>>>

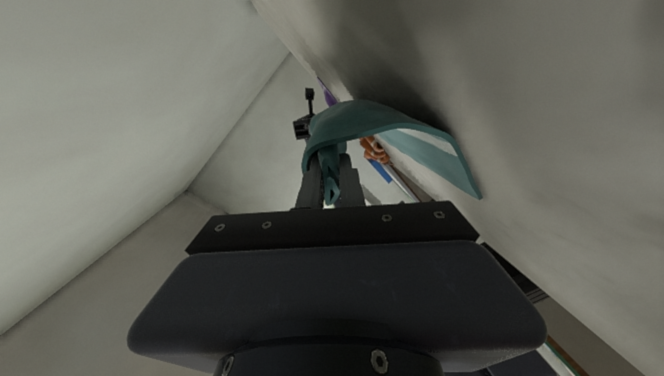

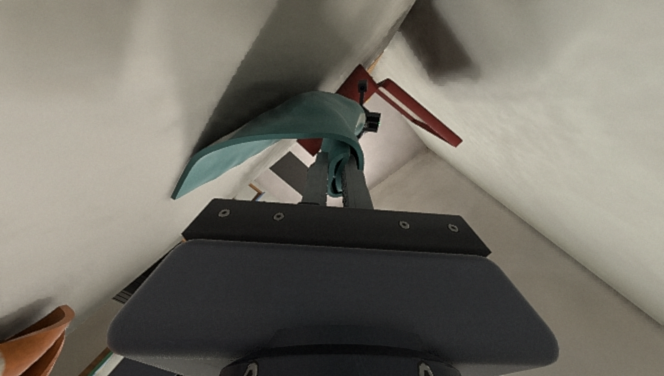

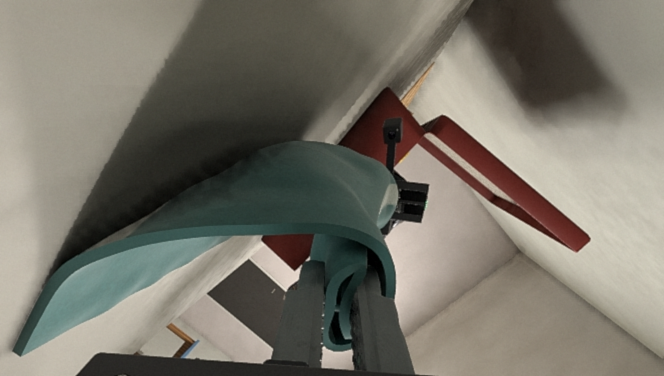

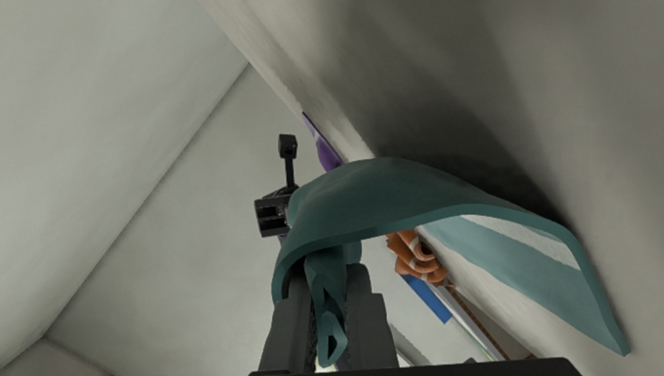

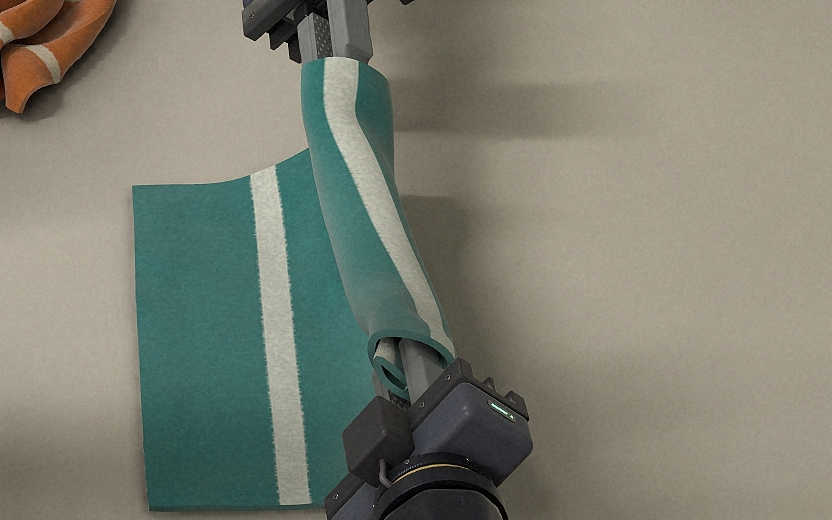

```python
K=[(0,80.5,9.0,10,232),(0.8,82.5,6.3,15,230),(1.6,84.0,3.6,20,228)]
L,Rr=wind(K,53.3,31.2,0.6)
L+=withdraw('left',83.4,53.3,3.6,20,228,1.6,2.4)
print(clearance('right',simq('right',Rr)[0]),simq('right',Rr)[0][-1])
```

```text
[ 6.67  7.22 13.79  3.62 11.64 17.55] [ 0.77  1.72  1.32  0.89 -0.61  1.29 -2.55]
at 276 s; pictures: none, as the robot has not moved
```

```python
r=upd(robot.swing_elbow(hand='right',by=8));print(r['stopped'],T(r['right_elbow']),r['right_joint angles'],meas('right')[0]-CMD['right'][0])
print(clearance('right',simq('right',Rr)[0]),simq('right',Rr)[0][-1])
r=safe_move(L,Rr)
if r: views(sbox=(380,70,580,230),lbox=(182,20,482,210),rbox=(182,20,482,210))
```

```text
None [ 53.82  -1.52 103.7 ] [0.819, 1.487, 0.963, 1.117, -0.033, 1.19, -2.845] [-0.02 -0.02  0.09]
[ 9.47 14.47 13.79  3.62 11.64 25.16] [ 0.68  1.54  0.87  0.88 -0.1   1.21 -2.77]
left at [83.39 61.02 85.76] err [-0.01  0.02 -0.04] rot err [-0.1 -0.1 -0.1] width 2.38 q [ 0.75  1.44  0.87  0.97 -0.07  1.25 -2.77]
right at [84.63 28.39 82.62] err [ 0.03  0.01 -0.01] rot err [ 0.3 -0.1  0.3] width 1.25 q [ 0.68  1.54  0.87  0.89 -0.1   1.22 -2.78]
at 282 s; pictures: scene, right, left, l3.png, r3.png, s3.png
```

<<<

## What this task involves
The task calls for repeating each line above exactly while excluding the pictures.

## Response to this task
```python
K=[(0,80.5,9.0,10,232),(0.8,82.5,6.3,15,230),(1.6,84.0,3.6,20,228)]
L,Rr=wind(K,53.3,31.2,0.6)
L+=withdraw('left',83.4,53.3,3.6,20,228,1.6,2.4)
print(clearance('right',simq('right',Rr)[0]),simq('right',Rr)[0][-1])
```

```text
[ 6.67  7.22 13.79  3.62 11.64 17.55] [ 0.77  1.72  1.32  0.89 -0.61  1.29 -2.55]
at 276 s; pictures: none, as the robot has not moved
```

```python
r=upd(robot.swing_elbow(hand='right',by=8));print(r['stopped'],T(r['right_elbow']),r['right_joint angles'],meas('right')[0]-CMD['right'][0])
print(clearance('right',simq('right',Rr)[0]),simq('right',Rr)[0][-1])
r=safe_move(L,Rr)
if r: views(sbox=(380,70,580,230),lbox=(182,20,482,210),rbox=(182,20,482,210))
```

```text
None [ 53.82  -1.52 103.7 ] [0.819, 1.487, 0.963, 1.117, -0.033, 1.19, -2.845] [-0.02 -0.02  0.09]
[ 9.47 14.47 13.79  3.62 11.64 25.16] [ 0.68  1.54  0.87  0.88 -0.1   1.21 -2.77]
left at [83.39 61.02 85.76] err [-0.01  0.02 -0.04] rot err [-0.1 -0.1 -0.1] width 2.38 q [ 0.75  1.44  0.87  0.97 -0.07  1.25 -2.77]
right at [84.63 28.39 82.62] err [ 0.03  0.01 -0.01] rot err [ 0.3 -0.1  0.3] width 1.25 q [ 0.68  1.54  0.87  0.89 -0.1   1.22 -2.78]
at 282 s; pictures: scene, right, left, l3.png, r3.png, s3.png
```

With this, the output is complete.